Trichotillomania can be treated. However, there is currently no recognized cure. Learning to rein in compulsive hair-pulling behaviors can help patients overcome their condition. Symptoms can be managed successfully by medication, cognitive behavior therapy, and support groups for those who pull off their hair. Patients who undergo CBT are taught to keep tabs on their behaviors, recognize and avoid high-risk options, determine the pull’s purpose, face unpleasant truths, and cultivate mindfulness.

Methods that have proven effective include visualizing positive outcomes, engaging in auto-hypnosis, keeping a notebook to track triggers and trigger locations, modifying behavior, and combining various approaches.

Top Trich-Reducing Advice

Using these strategies, you can defeat Trich right now!

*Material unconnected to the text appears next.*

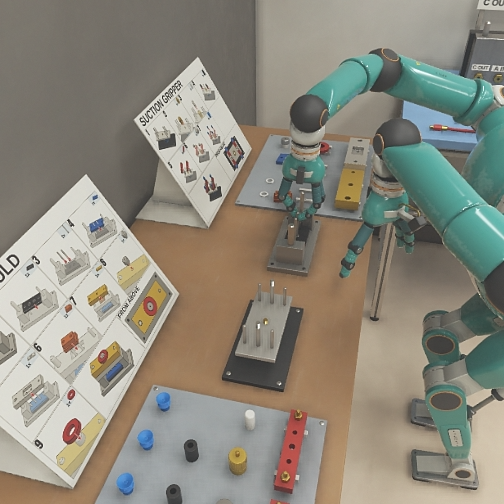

What matters most are systems and structures.

Do not take any chances with your healthcare. Remove the uncertainty by establishing rules and a framework within which to operate. That is crucial.

In case of an error

Do not punish yourself excessively for mistakes. This is inevitable and how things go sometimes. Simply view this setback as an opportunity to learn more about your unique case of Trich so that you can find a treatment that works best for you. Document your failures and self-improvement ideas in a journal. The plan is to reduce the number of times progressively you pull systematically until one day you realize you haven’t drawn in a very long time, and that feeling of frustration from trying to quit cold turkey is long gone.

Divert attention

Do something else, like walking, doing needlepoint, writing in a notebook, etc., whenever you want to rip out your hair. Distraction isn’t just about giving yourself something else to focus on; it’s also about retraining your brain so that it no longer seems unnatural to pull at your trigger periods.

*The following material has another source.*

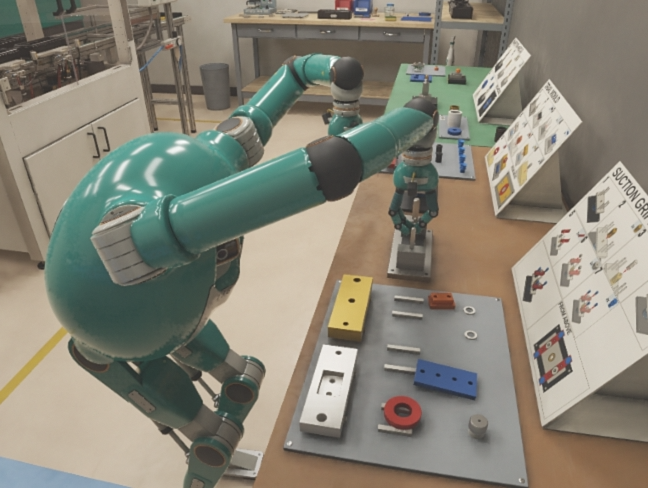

Locate Appropriate Time Triggers

Of course, there will be occasions when you find yourself yanking off strands of hair without apparent cause. If you get into a trance and pull while doing other activities (such as reading or watching TV), you may find wearing weights on your arms during these potentially dangerous moments helpful.

Putting the mirror down

Quit staring at your reflection! Doing so will merely draw your attention to the problem and highlight your inability to exercise self-control. This is after you have already pulled to assess the damage. If you avoid looking in the mirror for a while, new hair will grow in the bald spot before you know it. One of the most critical factors in my happiness and accomplishment was breaking the habit of constantly staring at my reflection.

Mind your diet.

The groundwork for defeating Trich and regaining hair growth begins with a physically healthy body. Nutrition has been linked in numerous studies to increased impulses to withdraw. Regularly exercise, eat a healthy, balanced diet, and avoid processed foods as much as possible. During exercise, increased blood flow to your scalp can help your hair grow more quickly and calm your follicles.

Visit internet discussion groups for advice.

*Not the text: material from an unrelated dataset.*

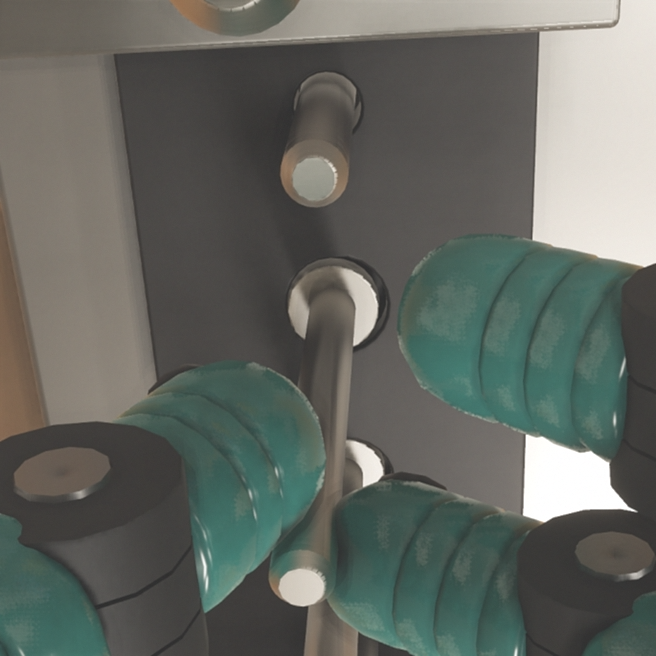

Make good use of the many accessible online and offline support groups. However, choose carefully which one you will join. Give other options a shot until you find one that works for you. Be wary of joining a club full of moaners and groaners who want to sympathize with you; instead, look for one that is upbeat, believes in a cure, and wants to aid you in your achievement. Such groupings are doomed to failure because they have accepted that outcome in their thoughts. You need the appropriate frame of mind to overcome Trich because it is a condition. Keeping a sunny disposition is essential, so put yourself in the company of upbeat people. If you can, find a group of people who have conquered Trich, and you can learn from their experiences. Consider trying a system to help you break the hair-pulling habit.

You may finally end your hair-pulling days with the groundbreaking new TrichStop System. Follicle-soothing and stimulating serums are combined with all the research, understanding, and practical, easily implemented suggestions of a former hair-puller.